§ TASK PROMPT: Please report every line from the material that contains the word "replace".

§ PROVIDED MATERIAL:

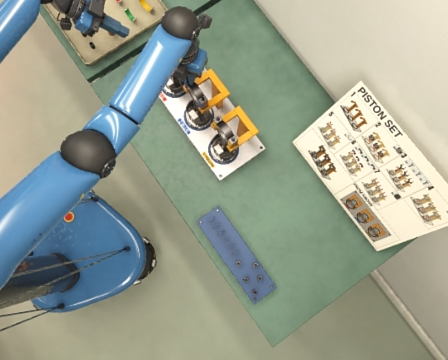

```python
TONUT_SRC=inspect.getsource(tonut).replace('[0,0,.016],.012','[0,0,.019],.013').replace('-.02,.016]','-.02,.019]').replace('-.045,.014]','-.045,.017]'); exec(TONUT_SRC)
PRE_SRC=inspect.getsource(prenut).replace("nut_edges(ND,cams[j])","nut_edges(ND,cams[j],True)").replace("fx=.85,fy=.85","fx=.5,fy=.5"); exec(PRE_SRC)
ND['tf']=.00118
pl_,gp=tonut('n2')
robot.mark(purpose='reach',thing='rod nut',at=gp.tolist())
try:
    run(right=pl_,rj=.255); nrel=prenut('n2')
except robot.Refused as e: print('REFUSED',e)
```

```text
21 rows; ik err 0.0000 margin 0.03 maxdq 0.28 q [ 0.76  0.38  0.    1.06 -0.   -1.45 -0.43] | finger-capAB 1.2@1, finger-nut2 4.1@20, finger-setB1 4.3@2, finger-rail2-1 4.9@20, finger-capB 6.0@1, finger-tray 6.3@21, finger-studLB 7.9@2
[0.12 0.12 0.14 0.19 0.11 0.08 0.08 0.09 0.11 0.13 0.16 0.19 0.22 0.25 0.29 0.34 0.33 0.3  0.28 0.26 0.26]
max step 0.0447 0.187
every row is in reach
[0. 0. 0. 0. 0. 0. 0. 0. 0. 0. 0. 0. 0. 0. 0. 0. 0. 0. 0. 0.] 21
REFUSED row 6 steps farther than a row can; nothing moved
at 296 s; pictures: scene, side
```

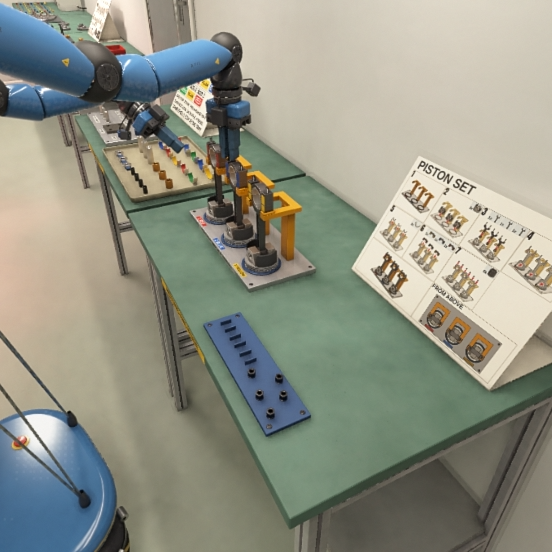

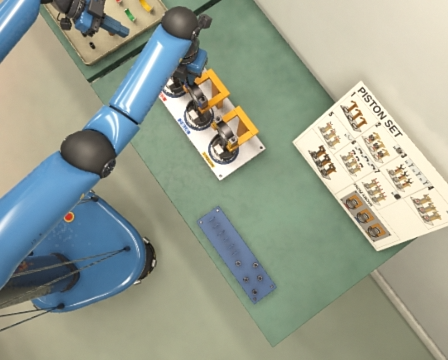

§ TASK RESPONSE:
TONUT_SRC=inspect.getsource(tonut).replace('[0,0,.016],.012','[0,0,.019],.013').replace('-.02,.016]','-.02,.019]').replace('-.045,.014]','-.045,.017]'); exec(TONUT_SRC)
PRE_SRC=inspect.getsource(prenut).replace("nut_edges(ND,cams[j])","nut_edges(ND,cams[j],True)").replace("fx=.85,fy=.85","fx=.5,fy=.5"); exec(PRE_SRC)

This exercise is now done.